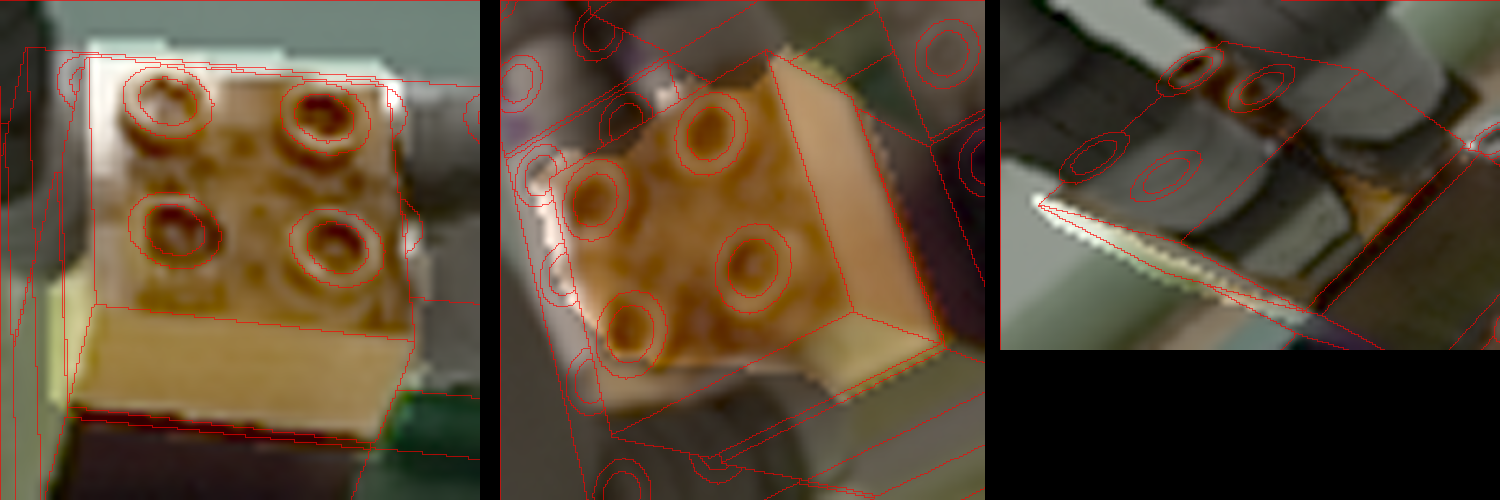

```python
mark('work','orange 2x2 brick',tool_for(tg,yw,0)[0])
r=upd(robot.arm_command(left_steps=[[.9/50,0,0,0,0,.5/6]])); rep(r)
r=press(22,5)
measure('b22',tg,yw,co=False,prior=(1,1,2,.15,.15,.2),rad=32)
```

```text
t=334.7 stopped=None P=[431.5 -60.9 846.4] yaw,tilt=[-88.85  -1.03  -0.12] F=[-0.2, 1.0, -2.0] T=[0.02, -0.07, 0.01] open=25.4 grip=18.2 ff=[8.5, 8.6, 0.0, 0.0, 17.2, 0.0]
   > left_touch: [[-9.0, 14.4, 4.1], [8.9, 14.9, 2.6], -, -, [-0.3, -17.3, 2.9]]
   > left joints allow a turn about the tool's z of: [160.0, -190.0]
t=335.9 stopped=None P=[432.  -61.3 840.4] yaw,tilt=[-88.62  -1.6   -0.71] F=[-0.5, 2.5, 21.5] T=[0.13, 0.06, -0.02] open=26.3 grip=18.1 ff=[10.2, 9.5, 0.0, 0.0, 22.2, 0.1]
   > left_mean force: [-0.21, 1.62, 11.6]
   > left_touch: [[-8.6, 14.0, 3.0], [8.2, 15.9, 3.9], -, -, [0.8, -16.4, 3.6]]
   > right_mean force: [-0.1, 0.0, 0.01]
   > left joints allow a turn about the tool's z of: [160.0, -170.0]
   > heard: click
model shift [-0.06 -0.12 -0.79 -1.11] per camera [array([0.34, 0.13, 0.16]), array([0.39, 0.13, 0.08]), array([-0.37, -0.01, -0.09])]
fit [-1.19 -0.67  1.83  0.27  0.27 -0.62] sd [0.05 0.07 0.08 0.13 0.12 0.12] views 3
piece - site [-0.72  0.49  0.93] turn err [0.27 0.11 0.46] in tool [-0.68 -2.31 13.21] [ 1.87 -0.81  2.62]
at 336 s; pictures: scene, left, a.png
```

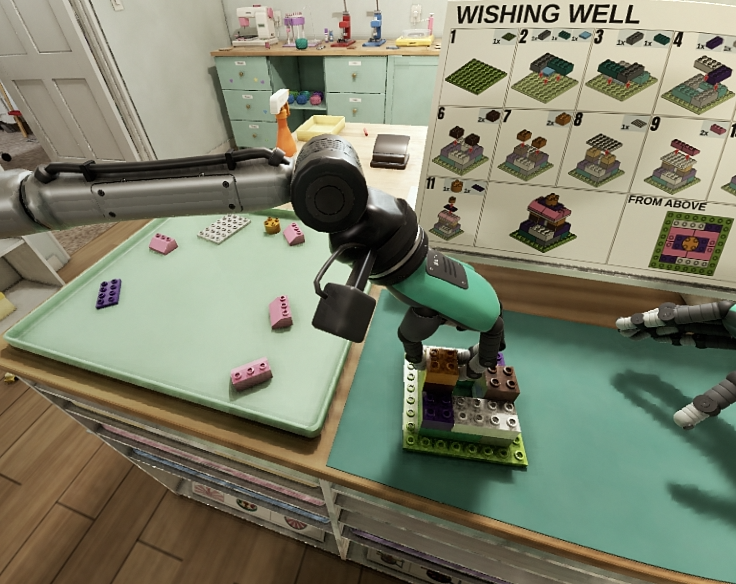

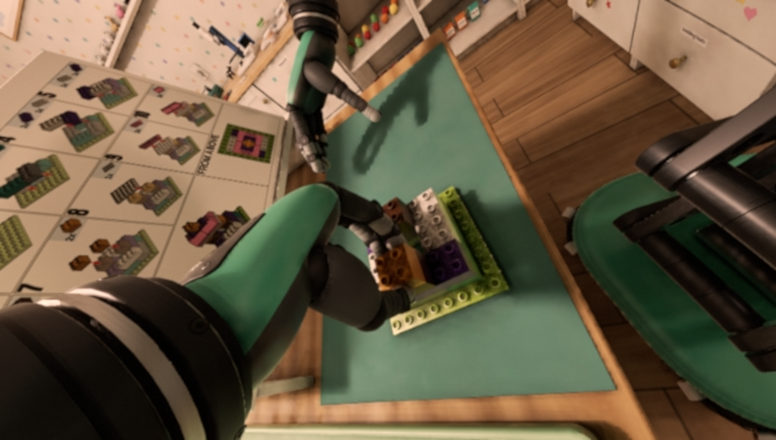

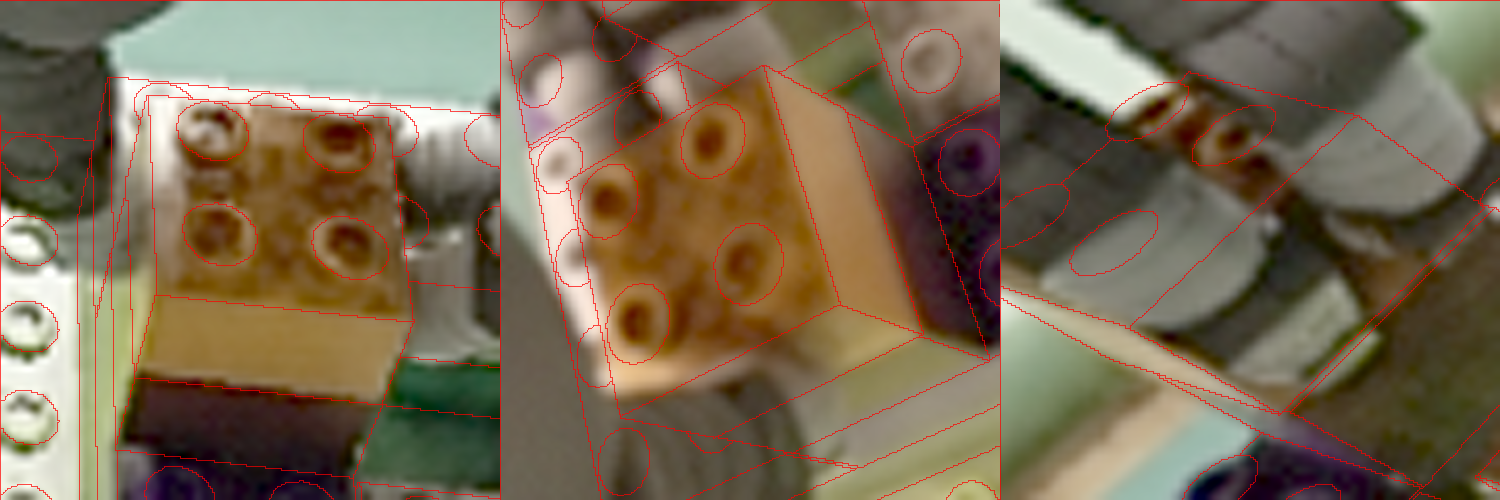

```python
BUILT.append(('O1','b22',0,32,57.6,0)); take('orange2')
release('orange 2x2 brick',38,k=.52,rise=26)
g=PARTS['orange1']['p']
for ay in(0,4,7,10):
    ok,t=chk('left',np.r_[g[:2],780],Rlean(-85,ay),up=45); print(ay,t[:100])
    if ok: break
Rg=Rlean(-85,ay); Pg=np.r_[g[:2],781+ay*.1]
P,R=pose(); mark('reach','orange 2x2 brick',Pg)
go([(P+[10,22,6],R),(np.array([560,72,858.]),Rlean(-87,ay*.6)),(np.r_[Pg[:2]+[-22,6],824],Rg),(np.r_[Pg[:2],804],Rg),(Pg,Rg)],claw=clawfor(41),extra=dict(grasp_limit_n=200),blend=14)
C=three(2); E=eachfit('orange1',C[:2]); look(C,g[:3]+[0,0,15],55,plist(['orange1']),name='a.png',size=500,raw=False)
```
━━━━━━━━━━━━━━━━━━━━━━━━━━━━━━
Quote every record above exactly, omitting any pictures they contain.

```python
mark('work','orange 2x2 brick',tool_for(tg,yw,0)[0])
r=upd(robot.arm_command(left_steps=[[.9/50,0,0,0,0,.5/6]])); rep(r)
r=press(22,5)
measure('b22',tg,yw,co=False,prior=(1,1,2,.15,.15,.2),rad=32)
```

```text
t=334.7 stopped=None P=[431.5 -60.9 846.4] yaw,tilt=[-88.85  -1.03  -0.12] F=[-0.2, 1.0, -2.0] T=[0.02, -0.07, 0.01] open=25.4 grip=18.2 ff=[8.5, 8.6, 0.0, 0.0, 17.2, 0.0]
   > left_touch: [[-9.0, 14.4, 4.1], [8.9, 14.9, 2.6], -, -, [-0.3, -17.3, 2.9]]
   > left joints allow a turn about the tool's z of: [160.0, -190.0]
t=335.9 stopped=None P=[432.  -61.3 840.4] yaw,tilt=[-88.62  -1.6   -0.71] F=[-0.5, 2.5, 21.5] T=[0.13, 0.06, -0.02] open=26.3 grip=18.1 ff=[10.2, 9.5, 0.0, 0.0, 22.2, 0.1]
   > left_mean force: [-0.21, 1.62, 11.6]
   > left_touch: [[-8.6, 14.0, 3.0], [8.2, 15.9, 3.9], -, -, [0.8, -16.4, 3.6]]
   > right_mean force: [-0.1, 0.0, 0.01]
   > left joints allow a turn about the tool's z of: [160.0, -170.0]
   > heard: click
model shift [-0.06 -0.12 -0.79 -1.11] per camera [array([0.34, 0.13, 0.16]), array([0.39, 0.13, 0.08]), array([-0.37, -0.01, -0.09])]
fit [-1.19 -0.67  1.83  0.27  0.27 -0.62] sd [0.05 0.07 0.08 0.13 0.12 0.12] views 3
piece - site [-0.72  0.49  0.93] turn err [0.27 0.11 0.46] in tool [-0.68 -2.31 13.21] [ 1.87 -0.81  2.62]
at 336 s; pictures: scene, left, a.png
```




```python
BUILT.append(('O1','b22',0,32,57.6,0)); take('orange2')
release('orange 2x2 brick',38,k=.52,rise=26)
g=PARTS['orange1']['p']
for ay in(0,4,7,10):
    ok,t=chk('left',np.r_[g[:2],780],Rlean(-85,ay),up=45); print(ay,t[:100])
    if ok: break
Rg=Rlean(-85,ay); Pg=np.r_[g[:2],781+ay*.1]
P,R=pose(); mark('reach','orange 2x2 brick',Pg)
go([(P+[10,22,6],R),(np.array([560,72,858.]),Rlean(-87,ay*.6)),(np.r_[Pg[:2]+[-22,6],824],Rg),(np.r_[Pg[:2],804],Rg),(Pg,Rg)],claw=clawfor(41),extra=dict(grasp_limit_n=200),blend=14)
C=three(2); E=eachfit('orange1',C[:2]); look(C,g[:3]+[0,0,15],55,plist(['orange1']),name='a.png',size=500,raw=False)
```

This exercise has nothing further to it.